Let's break down your solution step by step:
1. You start by equating the distance traveled by the boy with the distance traveled by the bus. The distance traveled by the boy is given by the equation: 6t, where t is the time in seconds. The distance traveled by the bus is given by the equation: 16 + (1/2)at^2, where a is the acceleration of the bus.
2. By setting these two distances equal, you obtain the equation: 6t = 16 + (1/2)at^2.
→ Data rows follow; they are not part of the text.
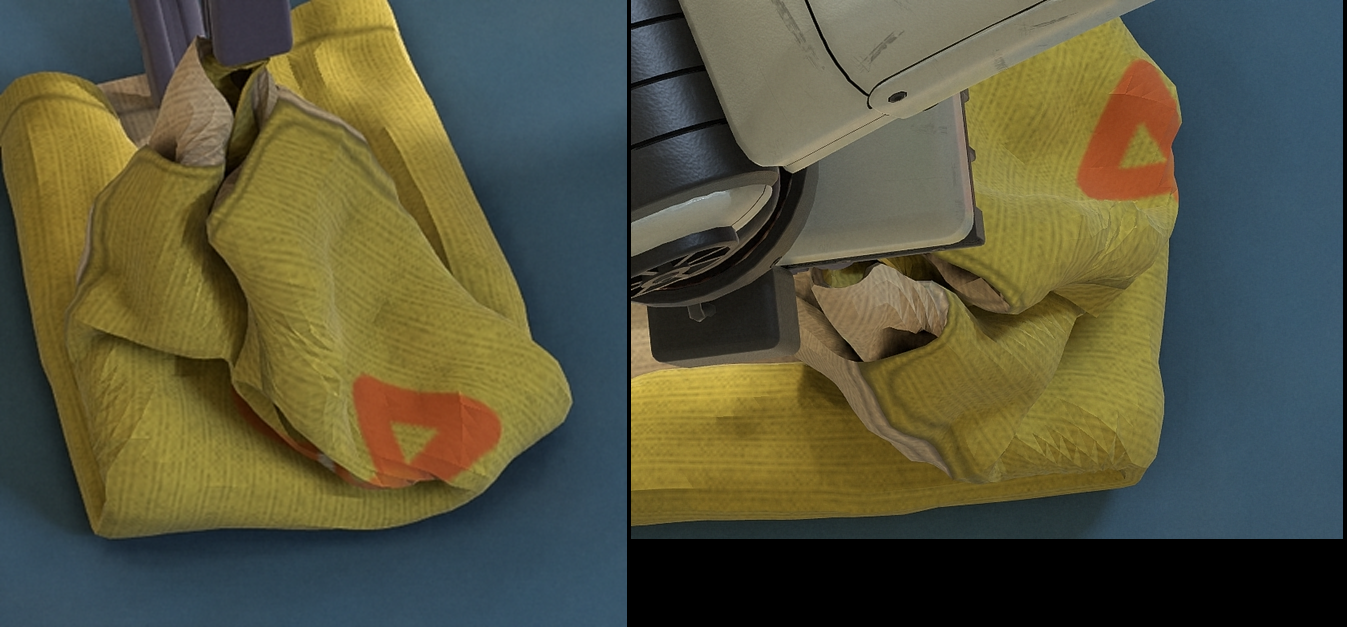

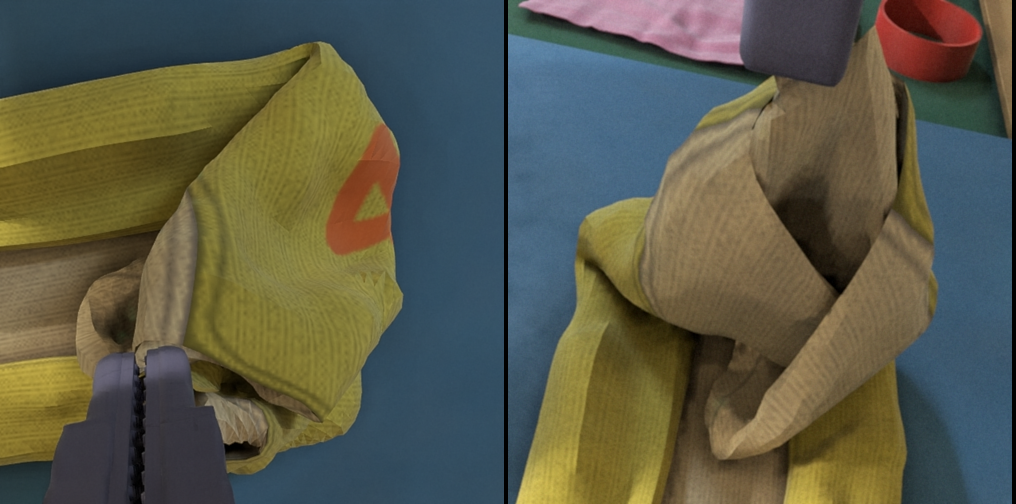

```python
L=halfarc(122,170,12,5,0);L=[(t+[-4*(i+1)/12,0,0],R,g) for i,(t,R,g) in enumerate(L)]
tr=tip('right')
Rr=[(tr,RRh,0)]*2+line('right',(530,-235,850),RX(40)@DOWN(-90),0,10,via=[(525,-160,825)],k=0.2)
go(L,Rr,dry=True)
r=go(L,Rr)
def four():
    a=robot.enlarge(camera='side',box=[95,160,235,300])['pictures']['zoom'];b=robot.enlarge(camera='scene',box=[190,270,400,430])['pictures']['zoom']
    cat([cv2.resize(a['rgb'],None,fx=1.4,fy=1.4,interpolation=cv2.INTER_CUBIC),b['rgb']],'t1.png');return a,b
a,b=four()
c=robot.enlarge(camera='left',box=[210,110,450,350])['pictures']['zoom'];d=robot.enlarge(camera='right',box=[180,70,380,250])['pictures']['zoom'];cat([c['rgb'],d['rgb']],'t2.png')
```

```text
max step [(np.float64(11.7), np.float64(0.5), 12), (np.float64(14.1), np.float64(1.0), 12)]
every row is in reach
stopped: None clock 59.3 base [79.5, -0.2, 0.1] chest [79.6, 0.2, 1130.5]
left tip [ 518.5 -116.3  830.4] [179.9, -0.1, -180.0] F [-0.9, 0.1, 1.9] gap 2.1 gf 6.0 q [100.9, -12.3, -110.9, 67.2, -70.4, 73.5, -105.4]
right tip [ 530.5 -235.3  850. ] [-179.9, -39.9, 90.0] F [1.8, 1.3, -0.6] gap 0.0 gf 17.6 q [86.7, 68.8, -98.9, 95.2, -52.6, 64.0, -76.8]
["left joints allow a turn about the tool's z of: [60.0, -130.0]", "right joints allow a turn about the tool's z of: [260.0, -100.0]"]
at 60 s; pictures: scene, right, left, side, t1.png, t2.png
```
3. The next step is to solve the quadratic equation to find the possible values of t. Rearranging the equation, you get: (1/2)at^2 - 6t + 16 = 0.
4. You can then apply the quadratic formula to solve for t: t = (-b ± √(b^2 - 4ac)) / (2a), where a = (1/2)a, b = -6, and c = 16.
5. Plugging in the values, you get: t = (-(-6) ± √((-6)^2 - 4*(1/2)*16)) / (2*(1/2)*a). Simplifying further, you get: t = (6 ± √(36 - 32a)) / a.
6. Since we know the acceleration of the bus is 1.0 m/s^2, you substitute a = 1.0 into the equation: t = (6 ± √(36 - 32*1.0)) / 1.0. Simplifying, you get: t = (6 ± √4) / 1.0.
7. This results in two possible values for t: t = (6 + 2) / 1.0 = 8 seconds, and t = (6 - 2) / 1.0 = 4 seconds.
8. Therefore, the boy has two possible times at which he catches up with the bus, either 4 seconds or 8 seconds.
9. Lastly, you calculated the distance traveled by the boy in each case. When t = 4 seconds, the distance traveled by the boy is 6 * 4 = 24 meters. Similarly, when t = 8 seconds, the distance traveled by the boy is 6 * 8 = 48 meters.
Therefore, he runs a total of 24 meters until he catches the bus, which is the correct answer. Well done!